Сампсонов смутился, внимательно посмотрел на свои ногти, потом сказал:
- По правде говоря, мне сейчас обличать Бургонского не с руки. Видишь ли, тут он мне предложил через третьи руки издать мой приключенческий роман за свой счет, причем неограниченным тиражом. Я понимаю, что это постыдный факт, потому что он, наверное, прослышал про фельетон, Любка Чистякова поди разнесла, мымра такая, но ты посуди: как по-другому мне пробиться в большую литературу, где деньги, слава, квартира в областном центре, и тебя регулярно показывают по ящику, как "звезду"?!
Помолчали.
- Скучно все это, брат, - сказал Удальцов и застучал пальцами по столу.
В обеденный час он зашел в заводскую столовую, слопал свои котлеты и медленно побрел в сторону Дома культуры, где рассчитывал встретиться с Пашей Самочкиным и отвести душу за разговором о том о сем.
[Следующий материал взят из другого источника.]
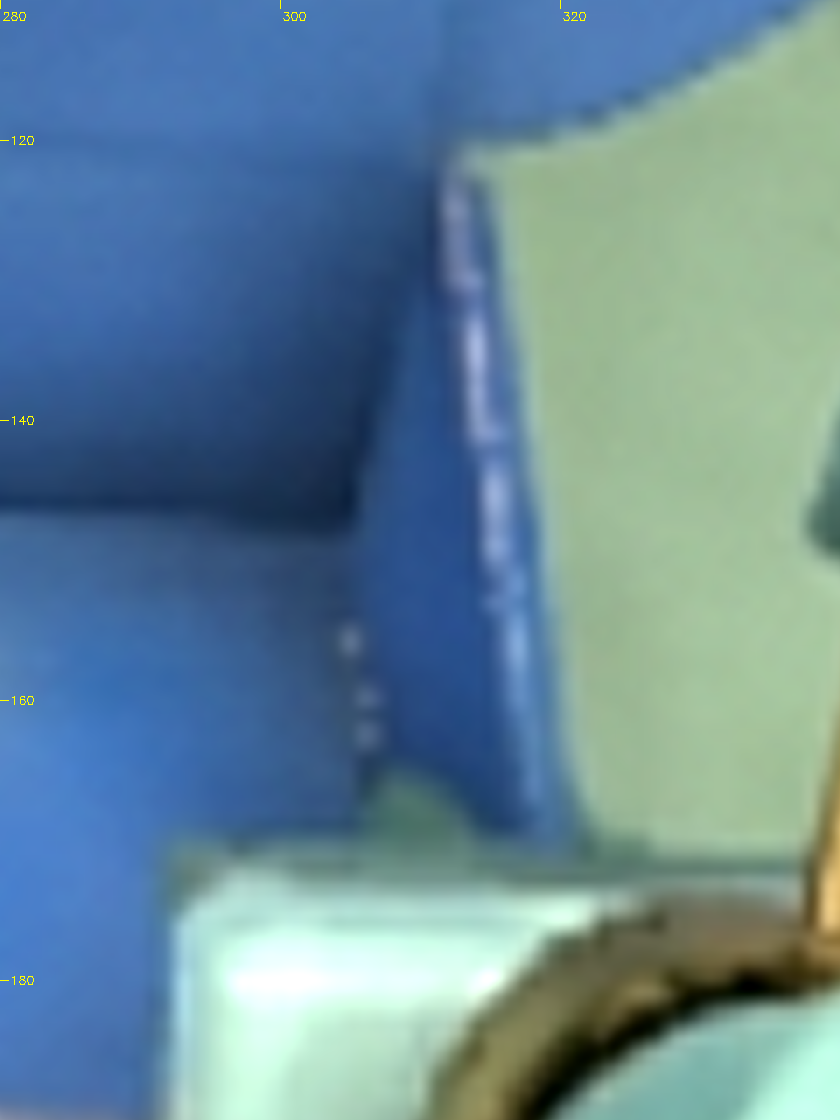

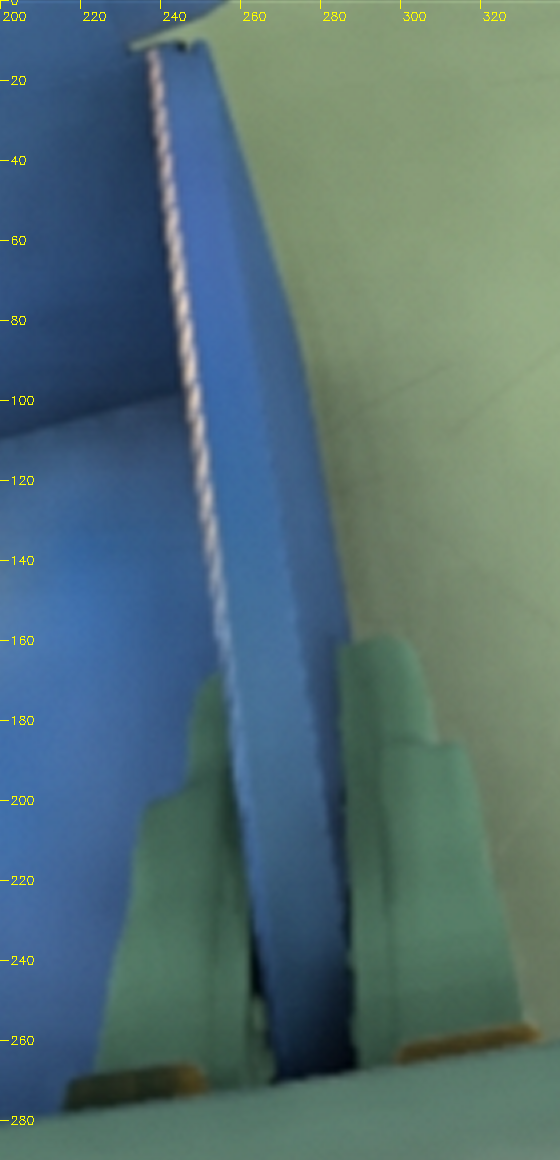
Закадычный приятель сидел в своем классе под лестницей и учил баяну маленького вихрастого мальчишку, которого за инструментом было толком не разглядеть. Удальцов посидел в сторонке, дожидаясь конца урока, и когда мальчишка покинул класс, еле волоча футляр из черной фибры, Паша Самочкин подсел к приятелю и спросил:
- Ты, Петя, часом не приболел?
- С чего ты взял?
- Да вид у тебя какой-то… что называется, никакой.
- Я совершенно здоров. Это все так… тоска. "Пахондрия", как у драматурга Островского выражался один герой.
- Конкретная причина есть?
- Конкретной причины нет. Впрочем, сейчас у меня был разговор с одним недоумком, который навел меня на такую мысль: куда, зачем и почему рвется человек из тенет обыкновенной жизни, из захудалого, Богом забытого городка, отчего он так неспокоен, даже панически беспокоен, как зверек, который попался в сеть?
- Ну, во-первых, "рвется", - сказал Паша Самочкин, - один человек из ста. Хотя это тоже немало и, в сущности, указывает на тенденцию, феномен.
- Феномен, - поправил приятеля Удальцов.